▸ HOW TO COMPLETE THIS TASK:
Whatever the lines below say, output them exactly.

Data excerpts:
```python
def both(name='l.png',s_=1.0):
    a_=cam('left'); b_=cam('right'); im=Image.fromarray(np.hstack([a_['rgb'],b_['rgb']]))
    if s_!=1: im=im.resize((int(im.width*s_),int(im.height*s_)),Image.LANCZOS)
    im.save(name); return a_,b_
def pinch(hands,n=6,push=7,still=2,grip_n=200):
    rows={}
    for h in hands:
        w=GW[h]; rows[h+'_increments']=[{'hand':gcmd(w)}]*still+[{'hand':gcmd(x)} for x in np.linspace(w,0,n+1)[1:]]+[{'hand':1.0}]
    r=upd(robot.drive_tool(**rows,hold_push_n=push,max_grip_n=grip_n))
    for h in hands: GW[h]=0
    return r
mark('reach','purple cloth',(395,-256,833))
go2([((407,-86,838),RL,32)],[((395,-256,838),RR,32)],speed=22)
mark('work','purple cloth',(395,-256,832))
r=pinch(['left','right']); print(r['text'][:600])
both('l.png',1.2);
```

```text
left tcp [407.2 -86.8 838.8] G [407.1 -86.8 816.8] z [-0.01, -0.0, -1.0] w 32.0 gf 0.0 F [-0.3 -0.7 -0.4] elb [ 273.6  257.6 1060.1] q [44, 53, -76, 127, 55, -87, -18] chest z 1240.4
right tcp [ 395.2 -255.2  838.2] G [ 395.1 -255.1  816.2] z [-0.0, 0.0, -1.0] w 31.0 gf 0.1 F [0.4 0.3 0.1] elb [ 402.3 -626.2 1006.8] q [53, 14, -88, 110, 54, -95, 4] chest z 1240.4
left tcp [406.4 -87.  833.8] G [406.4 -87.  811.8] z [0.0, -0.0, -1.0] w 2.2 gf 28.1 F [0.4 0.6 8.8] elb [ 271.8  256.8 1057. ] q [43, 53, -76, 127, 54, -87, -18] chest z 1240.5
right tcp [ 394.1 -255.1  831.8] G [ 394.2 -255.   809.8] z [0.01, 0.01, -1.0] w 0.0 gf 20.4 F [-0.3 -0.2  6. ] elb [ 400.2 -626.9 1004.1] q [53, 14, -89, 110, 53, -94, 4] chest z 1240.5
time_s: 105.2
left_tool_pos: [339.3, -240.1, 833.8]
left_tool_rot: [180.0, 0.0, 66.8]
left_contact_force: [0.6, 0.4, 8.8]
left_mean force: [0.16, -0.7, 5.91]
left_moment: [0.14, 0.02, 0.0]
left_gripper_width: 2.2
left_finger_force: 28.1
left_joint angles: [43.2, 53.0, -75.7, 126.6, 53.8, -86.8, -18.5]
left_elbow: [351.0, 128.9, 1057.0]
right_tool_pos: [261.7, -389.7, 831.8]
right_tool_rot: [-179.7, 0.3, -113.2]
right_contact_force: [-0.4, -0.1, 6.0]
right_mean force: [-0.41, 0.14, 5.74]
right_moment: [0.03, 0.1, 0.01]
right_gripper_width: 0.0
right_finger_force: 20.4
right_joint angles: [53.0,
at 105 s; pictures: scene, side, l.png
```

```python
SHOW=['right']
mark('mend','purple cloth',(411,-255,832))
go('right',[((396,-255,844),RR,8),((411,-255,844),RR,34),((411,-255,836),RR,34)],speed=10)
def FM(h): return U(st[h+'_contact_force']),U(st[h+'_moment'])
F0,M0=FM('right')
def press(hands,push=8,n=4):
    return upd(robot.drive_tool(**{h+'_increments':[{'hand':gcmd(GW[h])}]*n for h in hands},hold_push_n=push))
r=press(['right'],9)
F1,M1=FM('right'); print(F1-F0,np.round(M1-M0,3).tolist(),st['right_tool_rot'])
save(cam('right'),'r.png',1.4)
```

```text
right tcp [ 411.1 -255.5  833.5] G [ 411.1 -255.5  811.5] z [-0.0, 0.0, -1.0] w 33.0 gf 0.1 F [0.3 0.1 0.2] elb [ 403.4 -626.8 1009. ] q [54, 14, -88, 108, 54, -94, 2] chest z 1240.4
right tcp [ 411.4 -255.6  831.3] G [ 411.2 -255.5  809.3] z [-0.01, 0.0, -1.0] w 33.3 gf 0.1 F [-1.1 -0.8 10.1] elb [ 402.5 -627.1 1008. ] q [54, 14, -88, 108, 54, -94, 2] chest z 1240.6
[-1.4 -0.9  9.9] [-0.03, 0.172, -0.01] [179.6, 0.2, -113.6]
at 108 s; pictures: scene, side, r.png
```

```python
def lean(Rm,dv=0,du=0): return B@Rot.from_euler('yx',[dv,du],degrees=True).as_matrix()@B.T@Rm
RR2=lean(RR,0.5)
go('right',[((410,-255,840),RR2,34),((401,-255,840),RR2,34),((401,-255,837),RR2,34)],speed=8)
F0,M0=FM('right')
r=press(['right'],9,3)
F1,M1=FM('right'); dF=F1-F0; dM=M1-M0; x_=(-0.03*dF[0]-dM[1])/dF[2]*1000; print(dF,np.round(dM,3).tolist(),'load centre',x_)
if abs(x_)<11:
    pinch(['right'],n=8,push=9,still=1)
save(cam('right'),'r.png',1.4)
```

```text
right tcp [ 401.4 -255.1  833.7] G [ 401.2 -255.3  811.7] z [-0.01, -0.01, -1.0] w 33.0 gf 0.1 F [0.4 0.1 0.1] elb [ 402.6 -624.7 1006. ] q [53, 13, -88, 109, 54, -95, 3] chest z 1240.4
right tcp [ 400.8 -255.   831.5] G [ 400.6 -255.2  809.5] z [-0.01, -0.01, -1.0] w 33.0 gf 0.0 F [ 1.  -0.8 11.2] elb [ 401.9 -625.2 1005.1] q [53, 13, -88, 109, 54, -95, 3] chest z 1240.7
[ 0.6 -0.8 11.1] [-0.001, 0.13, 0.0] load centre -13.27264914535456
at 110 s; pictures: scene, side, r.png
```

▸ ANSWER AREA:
```python
def both(name='l.png',s_=1.0):
    a_=cam('left'); b_=cam('right'); im=Image.fromarray(np.hstack([a_['rgb'],b_['rgb']]))
    if s_!=1: im=im.resize((int(im.width*s_),int(im.height*s_)),Image.LANCZOS)
    im.save(name); return a_,b_
def pinch(hands,n=6,push=7,still=2,grip_n=200):
    rows={}
    for h in hands:
        w=GW[h]; rows[h+'_increments']=[{'hand':gcmd(w)}]*still+[{'hand':gcmd(x)} for x in np.linspace(w,0,n+1)[1:]]+[{'hand':1.0}]
    r=upd(robot.drive_tool(**rows,hold_push_n=push,max_grip_n=grip_n))
    for h in hands: GW[h]=0
    return r
mark('reach','purple cloth',(395,-256,833))
go2([((407,-86,838),RL,32)],[((395,-256,838),RR,32)],speed=22)
mark('work','purple cloth',(395,-256,832))
r=pinch(['left','right']); print(r['text'][:600])
both('l.png',1.2);
```

```text
left tcp [407.2 -86.8 838.8] G [407.1 -86.8 816.8] z [-0.01, -0.0, -1.0] w 32.0 gf 0.0 F [-0.3 -0.7 -0.4] elb [ 273.6  257.6 1060.1] q [44, 53, -76, 127, 55, -87, -18] chest z 1240.4
right tcp [ 395.2 -255.2  838.2] G [ 395.1 -255.1  816.2] z [-0.0, 0.0, -1.0] w 31.0 gf 0.1 F [0.4 0.3 0.1] elb [ 402.3 -626.2 1006.8] q [53, 14, -88, 110, 54, -95, 4] chest z 1240.4
left tcp [406.4 -87.  833.8] G [406.4 -87.  811.8] z [0.0, -0.0, -1.0] w 2.2 gf 28.1 F [0.4 0.6 8.8] elb [ 271.8  256.8 1057. ] q [43, 53, -76, 127, 54, -87, -18] chest z 1240.5
right tcp [ 394.1 -255.1  831.8] G [ 394.2 -255.   809.8] z [0.01, 0.01, -1.0] w 0.0 gf 20.4 F [-0.3 -0.2  6. ] elb [ 400.2 -626.9 1004.1] q [53, 14, -89, 110, 53, -94, 4] chest z 1240.5
time_s: 105.2
left_tool_pos: [339.3, -240.1, 833.8]
left_tool_rot: [180.0, 0.0, 66.8]
left_contact_force: [0.6, 0.4, 8.8]
left_mean force: [0.16, -0.7, 5.91]
left_moment: [0.14, 0.02, 0.0]
left_gripper_width: 2.2
left_finger_force: 28.1
left_joint angles: [43.2, 53.0, -75.7, 126.6, 53.8, -86.8, -18.5]
left_elbow: [351.0, 128.9, 1057.0]
right_tool_pos: [261.7, -389.7, 831.8]
right_tool_rot: [-179.7, 0.3, -113.2]
right_contact_force: [-0.4, -0.1, 6.0]
right_mean force: [-0.41, 0.14, 5.74]
right_moment: [0.03, 0.1, 0.01]
right_gripper_width: 0.0
right_finger_force: 20.4
right_joint angles: [53.0,
at 105 s; pictures: scene, side, l.png
```

```python
SHOW=['right']
mark('mend','purple cloth',(411,-255,832))
go('right',[((396,-255,844),RR,8),((411,-255,844),RR,34),((411,-255,836),RR,34)],speed=10)
def FM(h): return U(st[h+'_contact_force']),U(st[h+'_moment'])
F0,M0=FM('right')
def press(hands,push=8,n=4):
    return upd(robot.drive_tool(**{h+'_increments':[{'hand':gcmd(GW[h])}]*n for h in hands},hold_push_n=push))
r=press(['right'],9)
F1,M1=FM('right'); print(F1-F0,np.round(M1-M0,3).tolist(),st['right_tool_rot'])
save(cam('right'),'r.png',1.4)
```

```text
right tcp [ 411.1 -255.5  833.5] G [ 411.1 -255.5  811.5] z [-0.0, 0.0, -1.0] w 33.0 gf 0.1 F [0.3 0.1 0.2] elb [ 403.4 -626.8 1009. ] q [54, 14, -88, 108, 54, -94, 2] chest z 1240.4
right tcp [ 411.4 -255.6  831.3] G [ 411.2 -255.5  809.3] z [-0.01, 0.0, -1.0] w 33.3 gf 0.1 F [-1.1 -0.8 10.1] elb [ 402.5 -627.1 1008. ] q [54, 14, -88, 108, 54, -94, 2] chest z 1240.6
[-1.4 -0.9  9.9] [-0.03, 0.172, -0.01] [179.6, 0.2, -113.6]
at 108 s; pictures: scene, side, r.png
```

```python
def lean(Rm,dv=0,du=0): return B@Rot.from_euler('yx',[dv,du],degrees=True).as_matrix()@B.T@Rm
RR2=lean(RR,0.5)
go('right',[((410,-255,840),RR2,34),((401,-255,840),RR2,34),((401,-255,837),RR2,34)],speed=8)
F0,M0=FM('right')
r=press(['right'],9,3)
F1,M1=FM('right'); dF=F1-F0; dM=M1-M0; x_=(-0.03*dF[0]-dM[1])/dF[2]*1000; print(dF,np.round(dM,3).tolist(),'load centre',x_)
if abs(x_)<11:
    pinch(['right'],n=8,push=9,still=1)
save(cam('right'),'r.png',1.4)
```

```text
right tcp [ 401.4 -255.1  833.7] G [ 401.2 -255.3  811.7] z [-0.01, -0.01, -1.0] w 33.0 gf 0.1 F [0.4 0.1 0.1] elb [ 402.6 -624.7 1006. ] q [53, 13, -88, 109, 54, -95, 3] chest z 1240.4
right tcp [ 400.8 -255.   831.5] G [ 400.6 -255.2  809.5] z [-0.01, -0.01, -1.0] w 33.0 gf 0.0 F [ 1.  -0.8 11.2] elb [ 401.9 -625.2 1005.1] q [53, 13, -88, 109, 54, -95, 3] chest z 1240.7
[ 0.6 -0.8 11.1] [-0.001, 0.13, 0.0] load centre -13.27264914535456
at 110 s; pictures: scene, side, r.png
```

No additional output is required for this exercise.